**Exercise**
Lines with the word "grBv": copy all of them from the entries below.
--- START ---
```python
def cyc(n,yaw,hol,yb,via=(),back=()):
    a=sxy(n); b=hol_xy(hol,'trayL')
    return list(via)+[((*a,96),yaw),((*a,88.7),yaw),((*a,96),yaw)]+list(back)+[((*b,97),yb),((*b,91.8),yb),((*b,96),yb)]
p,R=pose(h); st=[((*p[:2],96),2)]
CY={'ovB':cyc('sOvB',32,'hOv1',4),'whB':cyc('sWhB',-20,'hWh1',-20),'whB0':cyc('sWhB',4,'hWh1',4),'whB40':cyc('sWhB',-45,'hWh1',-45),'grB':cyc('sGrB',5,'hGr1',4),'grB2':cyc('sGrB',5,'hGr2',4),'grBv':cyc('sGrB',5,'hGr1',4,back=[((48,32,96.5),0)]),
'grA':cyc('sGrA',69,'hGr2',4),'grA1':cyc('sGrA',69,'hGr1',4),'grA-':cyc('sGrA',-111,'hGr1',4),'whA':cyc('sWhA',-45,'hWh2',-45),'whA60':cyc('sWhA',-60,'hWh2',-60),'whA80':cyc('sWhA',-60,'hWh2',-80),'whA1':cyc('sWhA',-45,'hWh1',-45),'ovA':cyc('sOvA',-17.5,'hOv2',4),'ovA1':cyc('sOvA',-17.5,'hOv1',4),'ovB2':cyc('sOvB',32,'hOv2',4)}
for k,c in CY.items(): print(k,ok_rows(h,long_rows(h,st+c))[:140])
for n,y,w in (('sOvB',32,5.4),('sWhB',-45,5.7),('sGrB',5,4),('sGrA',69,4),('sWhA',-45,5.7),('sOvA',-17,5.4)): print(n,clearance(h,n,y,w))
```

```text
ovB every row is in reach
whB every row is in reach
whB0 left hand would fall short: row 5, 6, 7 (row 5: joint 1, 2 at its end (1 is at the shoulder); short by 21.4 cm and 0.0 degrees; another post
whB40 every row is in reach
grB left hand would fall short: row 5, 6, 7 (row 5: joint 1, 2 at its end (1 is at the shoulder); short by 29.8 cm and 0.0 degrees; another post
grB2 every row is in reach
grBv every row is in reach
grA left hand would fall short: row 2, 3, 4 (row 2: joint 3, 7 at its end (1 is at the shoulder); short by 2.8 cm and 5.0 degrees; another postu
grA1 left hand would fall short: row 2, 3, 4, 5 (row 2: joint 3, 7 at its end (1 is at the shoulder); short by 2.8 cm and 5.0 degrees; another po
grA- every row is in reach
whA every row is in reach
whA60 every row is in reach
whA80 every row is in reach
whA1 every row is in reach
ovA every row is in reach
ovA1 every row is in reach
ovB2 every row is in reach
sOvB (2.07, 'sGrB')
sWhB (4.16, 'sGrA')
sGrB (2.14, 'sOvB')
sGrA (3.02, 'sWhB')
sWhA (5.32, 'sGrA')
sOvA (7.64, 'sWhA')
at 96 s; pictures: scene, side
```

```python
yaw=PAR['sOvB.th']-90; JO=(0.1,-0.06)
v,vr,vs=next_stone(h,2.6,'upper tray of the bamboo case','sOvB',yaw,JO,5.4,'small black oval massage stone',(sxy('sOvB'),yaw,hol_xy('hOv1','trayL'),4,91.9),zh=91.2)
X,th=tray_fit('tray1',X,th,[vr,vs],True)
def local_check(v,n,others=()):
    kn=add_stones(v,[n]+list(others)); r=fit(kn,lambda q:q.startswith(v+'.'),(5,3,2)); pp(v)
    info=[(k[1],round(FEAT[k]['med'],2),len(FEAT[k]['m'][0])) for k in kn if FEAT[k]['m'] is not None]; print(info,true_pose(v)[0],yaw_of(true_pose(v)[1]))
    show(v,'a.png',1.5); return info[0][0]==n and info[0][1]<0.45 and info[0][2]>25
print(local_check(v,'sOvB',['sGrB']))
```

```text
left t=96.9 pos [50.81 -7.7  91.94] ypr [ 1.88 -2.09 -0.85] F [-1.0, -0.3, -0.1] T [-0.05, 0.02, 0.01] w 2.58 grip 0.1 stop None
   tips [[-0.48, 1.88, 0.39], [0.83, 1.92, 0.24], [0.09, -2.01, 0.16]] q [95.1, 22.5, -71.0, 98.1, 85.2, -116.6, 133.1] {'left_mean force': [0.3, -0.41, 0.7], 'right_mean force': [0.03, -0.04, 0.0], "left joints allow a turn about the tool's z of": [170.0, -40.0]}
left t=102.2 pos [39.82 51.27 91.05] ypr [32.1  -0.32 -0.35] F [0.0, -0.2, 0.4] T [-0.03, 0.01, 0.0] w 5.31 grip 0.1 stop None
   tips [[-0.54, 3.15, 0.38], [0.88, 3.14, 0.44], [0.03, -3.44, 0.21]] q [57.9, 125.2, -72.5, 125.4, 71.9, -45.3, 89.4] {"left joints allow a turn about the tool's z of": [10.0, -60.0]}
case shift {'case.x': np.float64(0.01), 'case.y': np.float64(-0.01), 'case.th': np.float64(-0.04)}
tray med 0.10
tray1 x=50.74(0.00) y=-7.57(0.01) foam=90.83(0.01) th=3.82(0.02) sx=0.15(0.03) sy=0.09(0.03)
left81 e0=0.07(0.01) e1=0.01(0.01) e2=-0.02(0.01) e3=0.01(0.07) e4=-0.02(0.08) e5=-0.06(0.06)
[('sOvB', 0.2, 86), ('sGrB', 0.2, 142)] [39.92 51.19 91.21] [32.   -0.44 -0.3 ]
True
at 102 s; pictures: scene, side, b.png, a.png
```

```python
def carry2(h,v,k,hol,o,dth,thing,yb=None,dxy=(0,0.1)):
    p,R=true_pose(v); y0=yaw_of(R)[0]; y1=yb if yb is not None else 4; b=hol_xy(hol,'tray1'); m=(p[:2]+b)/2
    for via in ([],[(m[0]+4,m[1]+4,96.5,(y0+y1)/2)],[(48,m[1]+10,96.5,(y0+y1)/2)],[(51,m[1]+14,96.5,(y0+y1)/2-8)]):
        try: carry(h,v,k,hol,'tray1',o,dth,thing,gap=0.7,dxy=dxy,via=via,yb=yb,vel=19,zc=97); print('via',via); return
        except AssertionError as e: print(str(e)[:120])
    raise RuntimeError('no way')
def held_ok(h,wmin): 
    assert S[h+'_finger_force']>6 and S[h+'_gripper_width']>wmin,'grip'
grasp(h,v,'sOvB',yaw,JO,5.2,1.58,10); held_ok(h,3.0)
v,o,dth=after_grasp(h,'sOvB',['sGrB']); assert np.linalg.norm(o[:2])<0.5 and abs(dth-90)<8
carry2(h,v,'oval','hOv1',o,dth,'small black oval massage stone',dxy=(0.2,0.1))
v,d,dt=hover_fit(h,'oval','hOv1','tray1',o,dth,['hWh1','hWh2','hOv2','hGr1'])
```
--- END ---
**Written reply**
CY={'ovB':cyc('sOvB',32,'hOv1',4),'whB':cyc('sWhB',-20,'hWh1',-20),'whB0':cyc('sWhB',4,'hWh1',4),'whB40':cyc('sWhB',-45,'hWh1',-45),'grB':cyc('sGrB',5,'hGr1',4),'grB2':cyc('sGrB',5,'hGr2',4),'grBv':cyc('sGrB',5,'hGr1',4,back=[((48,32,96.5),0)]),
grBv every row is in reach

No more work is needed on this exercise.